Os anticoagulantes e antiagregantes plaquetários são fármacos amplamente usados em pacientes com alto risco tromboembólico: comumente prescritos para prevenir, tratar ou reduzir o risco de tromboembolismo na fibrilhação auricular, tratamento de tromboembolismo venoso, prevenção secundária de acidente vascular cerebral, doenças cardíacas isquémicas, enfarte do miocárdio, embolia pulmonar e prevenção de tromboembolismo em cirurgias cujo tempo de imobilização se espere ser longo ou após procedimentos cirúrgicos como substituição de válvulas cardíacas, stents e implantação de próteses articulares. Em Portugal (2018), a utilização destes fármacos foi superior nas faixas etárias mais elevadas, com a população superior aos 85 anos a representar 17,3% (dados do Infarmed) do total da utilização, o que traz preocupações a nível do potencial de risco hemorrágico após procedimentos dentários invasivos.

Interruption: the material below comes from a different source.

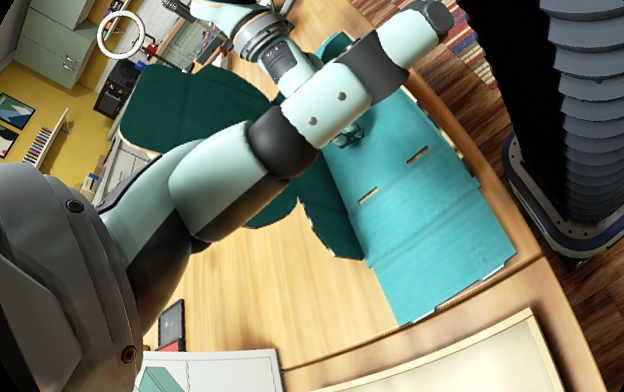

A maioria dos médicos dentistas está familiarizado com as guidelines de gestão do anticoagulante varfarina, e de antiagregantes como a aspirina e o clopidogrel. No entanto, em 2008 surgiram no mercado vários novos anticoagulantes – conhecidos como NOAC’s, designadamente o apixabano , dabigatrano, edoxabano e rivaroxabano – e antiagregantes – como o prasugrel e ticagrelor . Inicialmente, a falta de evidência no que toca às guidelines para esta terapêutica levou a alguma incerteza no controlo correto destes pacientes. Embora seja provável que os pacientes a fazer esta terapêutica tenham mais eventos hemorrágicos durante o período peri-operatório e pós-operatório, é importante avaliar se as consequências dos eventos hemorrágicos são mais graves do que o risco de um evento tromboembólico que pode ocorrer se esta medicação for suspensa.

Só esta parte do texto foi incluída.